Encyclopaedie van Nederlandsch West-Indië

Herman Daniël Benjamins, Joh. F. Snelleman, Martinus Nijhoff, E.J. Brill (1914-1917)

Gepubliceerd op 25-04-2022

Kaas

betekenis & definitie

De in de koloniën gebruikte kaas wordt nagenoeg uitsluitend uit Nederland ingevoerd, in den regel in kistjes. De waarde van den invoer bedroeg voor Suriname in 1911 ƒ93024, in 1912 ƒ91857 en in 1913 ƒ90.099, voor de kolonie Curaçao in 1911 ƒ24490, in 1912 ƒ38975. en in 1913 ƒ43760.

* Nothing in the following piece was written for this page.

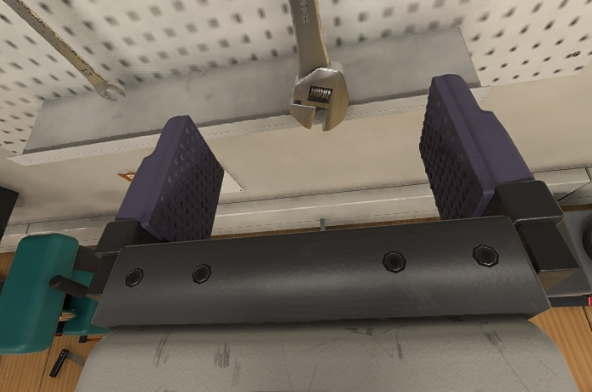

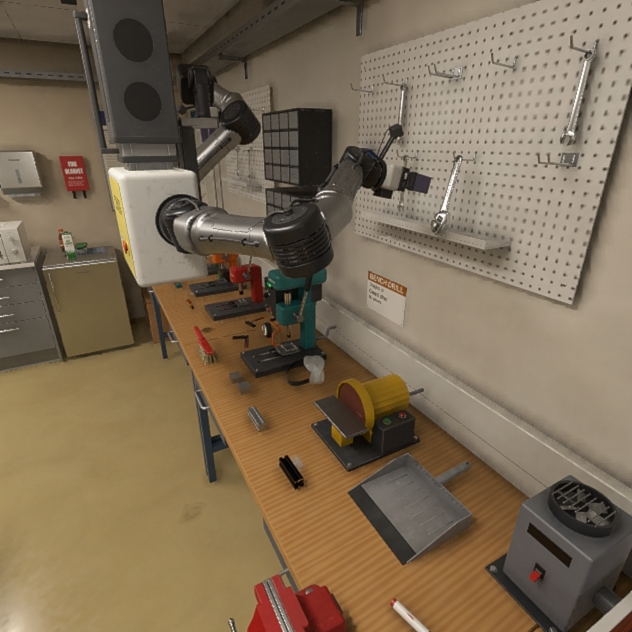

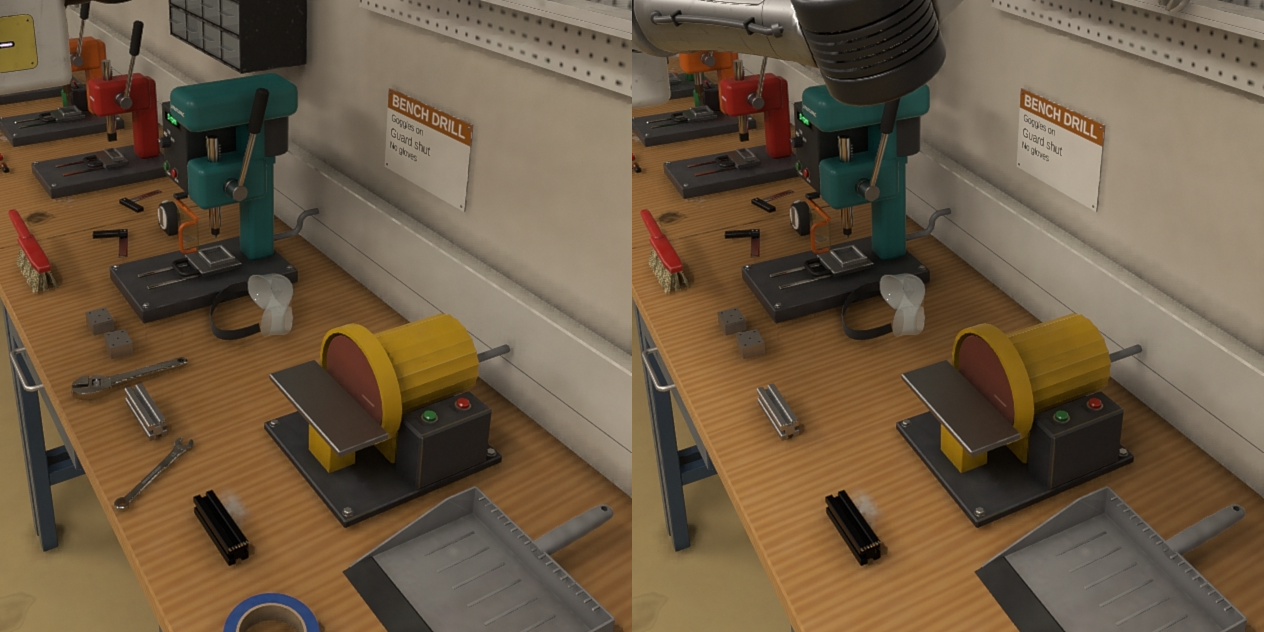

Eertijds werd in Suriname op de meeste plantages voor eigen gebruik een kaassoort gemaakt, zeer goed van smaak, maar die niet kon bewaard worden. Waar men op Curaçao te ver van de hoofdplaats woont om de melk van koeien en geiten daarheen ten verkoop te kunnen brengen, worden er kaasjes (keesjiboericoe, PAP.) van gemaakt in het bijzonder van geitenmelk; met behulp van leb slaat men de kaasstof neer; deze wordt uitgeperst, daarna even in kokend water gebracht, dan gekneed en in vormen gedaan. Na 2 à 3 dagen is het product gereed voor verbruik. Echte kaas is dit niet, daar men, door het koken, de bacteriën die de ontleding tot kaas teweeg zouden moeten brengen, doodt. Twee liters melk zijn noodig voor één kaasje, welk voor 25 cent wordt verkocht. Op St.

Martin is meer dan eens het kaasmaken beproefd maar nooit gelukt, waarschijnlijk omdat de temperatuur te hoog en ijs er niet verkrijgbaar is. (Zie Prof. F.A.F.C. Went, Rapp. omtrent den toestand v. land- en tuinbouw op de Ned. Antillen. 1902, blz. 19 en 45, R.H. Rijkens, Curaçao, Tiel 1907).